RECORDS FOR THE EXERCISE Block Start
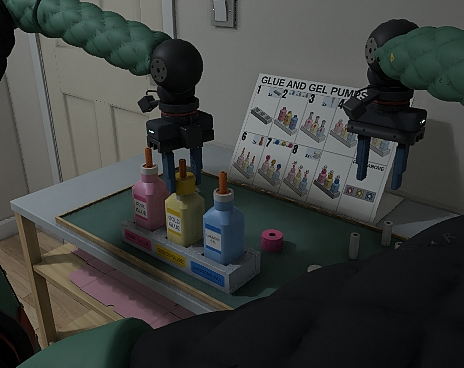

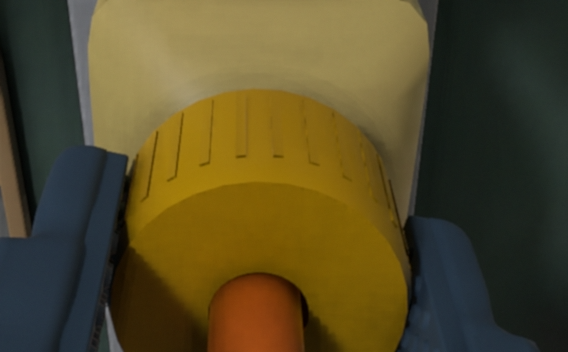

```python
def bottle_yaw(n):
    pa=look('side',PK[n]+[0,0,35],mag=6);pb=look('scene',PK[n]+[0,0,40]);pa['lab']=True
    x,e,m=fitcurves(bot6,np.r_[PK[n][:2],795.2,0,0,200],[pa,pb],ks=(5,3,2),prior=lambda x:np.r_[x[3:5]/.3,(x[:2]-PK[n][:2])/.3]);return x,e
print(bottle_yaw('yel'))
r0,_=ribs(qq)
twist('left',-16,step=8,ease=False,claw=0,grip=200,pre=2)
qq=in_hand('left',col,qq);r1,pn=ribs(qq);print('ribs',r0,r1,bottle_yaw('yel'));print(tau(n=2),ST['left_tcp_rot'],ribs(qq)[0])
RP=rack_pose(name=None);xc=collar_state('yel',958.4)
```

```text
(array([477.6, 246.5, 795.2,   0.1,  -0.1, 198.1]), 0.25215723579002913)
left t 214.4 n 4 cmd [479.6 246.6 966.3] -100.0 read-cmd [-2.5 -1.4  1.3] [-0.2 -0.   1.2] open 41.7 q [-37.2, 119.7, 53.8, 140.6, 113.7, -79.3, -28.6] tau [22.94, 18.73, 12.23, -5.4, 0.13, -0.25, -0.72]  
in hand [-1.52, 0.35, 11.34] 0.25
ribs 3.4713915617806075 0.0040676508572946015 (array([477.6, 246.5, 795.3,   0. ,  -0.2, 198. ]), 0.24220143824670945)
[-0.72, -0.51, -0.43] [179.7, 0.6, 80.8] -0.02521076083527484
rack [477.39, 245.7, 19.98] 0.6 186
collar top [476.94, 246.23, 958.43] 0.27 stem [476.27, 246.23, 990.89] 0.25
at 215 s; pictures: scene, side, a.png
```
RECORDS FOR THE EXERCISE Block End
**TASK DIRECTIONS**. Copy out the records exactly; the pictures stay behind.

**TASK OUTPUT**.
```python
def bottle_yaw(n):
    pa=look('side',PK[n]+[0,0,35],mag=6);pb=look('scene',PK[n]+[0,0,40]);pa['lab']=True
    x,e,m=fitcurves(bot6,np.r_[PK[n][:2],795.2,0,0,200],[pa,pb],ks=(5,3,2),prior=lambda x:np.r_[x[3:5]/.3,(x[:2]-PK[n][:2])/.3]);return x,e
print(bottle_yaw('yel'))
r0,_=ribs(qq)
twist('left',-16,step=8,ease=False,claw=0,grip=200,pre=2)
qq=in_hand('left',col,qq);r1,pn=ribs(qq);print('ribs',r0,r1,bottle_yaw('yel'));print(tau(n=2),ST['left_tcp_rot'],ribs(qq)[0])
RP=rack_pose(name=None);xc=collar_state('yel',958.4)
```

```text
(array([477.6, 246.5, 795.2,   0.1,  -0.1, 198.1]), 0.25215723579002913)
left t 214.4 n 4 cmd [479.6 246.6 966.3] -100.0 read-cmd [-2.5 -1.4  1.3] [-0.2 -0.   1.2] open 41.7 q [-37.2, 119.7, 53.8, 140.6, 113.7, -79.3, -28.6] tau [22.94, 18.73, 12.23, -5.4, 0.13, -0.25, -0.72]  
in hand [-1.52, 0.35, 11.34] 0.25
ribs 3.4713915617806075 0.0040676508572946015 (array([477.6, 246.5, 795.3,   0. ,  -0.2, 198. ]), 0.24220143824670945)
[-0.72, -0.51, -0.43] [179.7, 0.6, 80.8] -0.02521076083527484
rack [477.39, 245.7, 19.98] 0.6 186
collar top [476.94, 246.23, 958.43] 0.27 stem [476.27, 246.23, 990.89] 0.25
at 215 s; pictures: scene, side, a.png
```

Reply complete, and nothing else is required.